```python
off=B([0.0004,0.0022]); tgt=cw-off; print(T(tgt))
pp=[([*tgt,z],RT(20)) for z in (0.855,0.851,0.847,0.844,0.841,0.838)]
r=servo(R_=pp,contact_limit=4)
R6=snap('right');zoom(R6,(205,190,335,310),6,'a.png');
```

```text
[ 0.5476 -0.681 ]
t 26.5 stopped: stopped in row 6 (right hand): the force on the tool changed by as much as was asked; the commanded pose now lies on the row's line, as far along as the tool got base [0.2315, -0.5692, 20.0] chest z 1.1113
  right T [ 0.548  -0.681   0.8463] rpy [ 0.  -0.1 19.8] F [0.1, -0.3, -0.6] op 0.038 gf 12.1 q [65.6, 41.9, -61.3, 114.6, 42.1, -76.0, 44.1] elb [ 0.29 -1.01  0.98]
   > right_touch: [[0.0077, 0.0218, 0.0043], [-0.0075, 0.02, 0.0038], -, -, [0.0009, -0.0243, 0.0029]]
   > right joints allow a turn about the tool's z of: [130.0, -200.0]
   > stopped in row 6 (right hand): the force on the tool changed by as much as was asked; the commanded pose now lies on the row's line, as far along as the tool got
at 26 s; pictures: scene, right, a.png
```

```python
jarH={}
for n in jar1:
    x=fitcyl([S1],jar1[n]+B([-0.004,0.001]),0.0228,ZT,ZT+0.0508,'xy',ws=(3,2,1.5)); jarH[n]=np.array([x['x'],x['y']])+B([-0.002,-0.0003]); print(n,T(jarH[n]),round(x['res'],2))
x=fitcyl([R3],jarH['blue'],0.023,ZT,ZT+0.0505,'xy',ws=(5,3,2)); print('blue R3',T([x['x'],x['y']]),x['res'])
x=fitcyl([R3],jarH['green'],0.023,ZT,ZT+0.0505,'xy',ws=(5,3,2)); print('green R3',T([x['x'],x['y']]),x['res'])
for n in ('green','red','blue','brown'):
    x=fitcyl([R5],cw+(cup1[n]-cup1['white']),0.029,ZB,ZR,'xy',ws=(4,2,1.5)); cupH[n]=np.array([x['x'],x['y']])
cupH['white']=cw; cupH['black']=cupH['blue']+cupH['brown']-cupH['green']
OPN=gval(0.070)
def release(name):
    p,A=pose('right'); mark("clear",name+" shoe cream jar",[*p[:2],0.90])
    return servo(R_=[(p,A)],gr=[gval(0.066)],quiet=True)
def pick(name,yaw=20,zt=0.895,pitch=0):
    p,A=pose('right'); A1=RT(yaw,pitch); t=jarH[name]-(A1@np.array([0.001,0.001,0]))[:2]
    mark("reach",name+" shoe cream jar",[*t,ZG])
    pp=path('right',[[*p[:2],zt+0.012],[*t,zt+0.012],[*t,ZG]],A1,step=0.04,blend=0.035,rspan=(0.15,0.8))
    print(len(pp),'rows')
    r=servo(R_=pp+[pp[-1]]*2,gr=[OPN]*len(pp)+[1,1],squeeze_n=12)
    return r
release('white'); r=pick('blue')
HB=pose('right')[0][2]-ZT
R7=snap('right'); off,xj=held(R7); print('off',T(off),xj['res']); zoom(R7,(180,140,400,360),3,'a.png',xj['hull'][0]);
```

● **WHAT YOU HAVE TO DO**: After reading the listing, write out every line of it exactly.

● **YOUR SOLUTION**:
```python
off=B([0.0004,0.0022]); tgt=cw-off; print(T(tgt))
pp=[([*tgt,z],RT(20)) for z in (0.855,0.851,0.847,0.844,0.841,0.838)]
r=servo(R_=pp,contact_limit=4)
R6=snap('right');zoom(R6,(205,190,335,310),6,'a.png');
```

```text
[ 0.5476 -0.681 ]
t 26.5 stopped: stopped in row 6 (right hand): the force on the tool changed by as much as was asked; the commanded pose now lies on the row's line, as far along as the tool got base [0.2315, -0.5692, 20.0] chest z 1.1113
  right T [ 0.548  -0.681   0.8463] rpy [ 0.  -0.1 19.8] F [0.1, -0.3, -0.6] op 0.038 gf 12.1 q [65.6, 41.9, -61.3, 114.6, 42.1, -76.0, 44.1] elb [ 0.29 -1.01  0.98]
   > right_touch: [[0.0077, 0.0218, 0.0043], [-0.0075, 0.02, 0.0038], -, -, [0.0009, -0.0243, 0.0029]]
   > right joints allow a turn about the tool's z of: [130.0, -200.0]
   > stopped in row 6 (right hand): the force on the tool changed by as much as was asked; the commanded pose now lies on the row's line, as far along as the tool got
at 26 s; pictures: scene, right, a.png
```

```python
jarH={}
for n in jar1:
    x=fitcyl([S1],jar1[n]+B([-0.004,0.001]),0.0228,ZT,ZT+0.0508,'xy',ws=(3,2,1.5)); jarH[n]=np.array([x['x'],x['y']])+B([-0.002,-0.0003]); print(n,T(jarH[n]),round(x['res'],2))
x=fitcyl([R3],jarH['blue'],0.023,ZT,ZT+0.0505,'xy',ws=(5,3,2)); print('blue R3',T([x['x'],x['y']]),x['res'])
x=fitcyl([R3],jarH['green'],0.023,ZT,ZT+0.0505,'xy',ws=(5,3,2)); print('green R3',T([x['x'],x['y']]),x['res'])
for n in ('green','red','blue','brown'):
    x=fitcyl([R5],cw+(cup1[n]-cup1['white']),0.029,ZB,ZR,'xy',ws=(4,2,1.5)); cupH[n]=np.array([x['x'],x['y']])
cupH['white']=cw; cupH['black']=cupH['blue']+cupH['brown']-cupH['green']
OPN=gval(0.070)
def release(name):
    p,A=pose('right'); mark("clear",name+" shoe cream jar",[*p[:2],0.90])
    return servo(R_=[(p,A)],gr=[gval(0.066)],quiet=True)
def pick(name,yaw=20,zt=0.895,pitch=0):
    p,A=pose('right'); A1=RT(yaw,pitch); t=jarH[name]-(A1@np.array([0.001,0.001,0]))[:2]
    mark("reach",name+" shoe cream jar",[*t,ZG])
    pp=path('right',[[*p[:2],zt+0.012],[*t,zt+0.012],[*t,ZG]],A1,step=0.04,blend=0.035,rspan=(0.15,0.8))
    print(len(pp),'rows')
    r=servo(R_=pp+[pp[-1]]*2,gr=[OPN]*len(pp)+[1,1],squeeze_n=12)
    return r
release('white'); r=pick('blue')
HB=pose('right')[0][2]-ZT
R7=snap('right'); off,xj=held(R7); print('off',T(off),xj['res']); zoom(R7,(180,140,400,360),3,'a.png',xj['hull'][0]);
```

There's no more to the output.